Member of the Singapore Parliament for Jalan Besar GRC
- In office 14 December 1986 – 18 October 2001
- Preceded by: Constituency established
- Succeeded by: PAP held

Personal details
- Born: Peh Chin Hua 1947 (age 78–79) Colony of Singapore
- Party: People's Action Party (1986-2015)
- Children: 3
- Education: Ai Tong School Nan Chiau High School River Valley High School The Chinese High School
- Alma mater: National University of Singapore (NUS)
- Profession: Entrepreneur Politician

= Peh Chin Hua =

Singaporean politician

Peh Chin Hua (born 1947) is a former Singaporean politician. A member of the governing People's Action Party (PAP), he served as a Member of Parliament (MP) for Jalan Besar Group Representation Constituency (GRC) between 1988 and 2001. He retired from politics in 2001.

==Political career==
Peh's career in public service spanned 25 years. He started out as the member of the Kim Seng Grassroots Organisation in 1973. He was appointed honorary secretary of the Kim Seng Community Centre Management Committee, and later served as the chairman of the Kim Seng Citizens' Consultative Committee.

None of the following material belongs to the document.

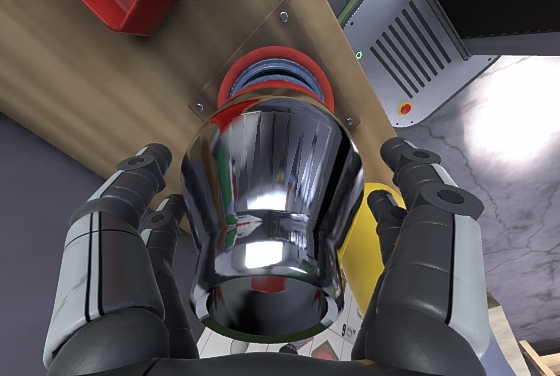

Peh was first elected to the Singapore Parliament in 1988, when he won the constituency seat for Geylang West in the Jalan Besar GRC with 62.68% of total votes cast. He was re-elected in 1991 without contest and in 1997 with a landslide win against the Singapore Democratic Party. He retired from politics on 3 November 2001.

==Business career==
Peh was the founder and executive chairman of Singapore's publicly listed Dragon Land Limited from 1992 to 2005, overseeing several real estate projects in various coastal cities in China. He is currently the executive chairman of White Group.

==Personal life==
Peh is an alumnus of the National University of Singapore, holding an Executive master's degree in business administration. He is also an alumnus of Nan Chiau High School, River Valley High School, and The Chinese High School. He is married with three children and four grandchildren.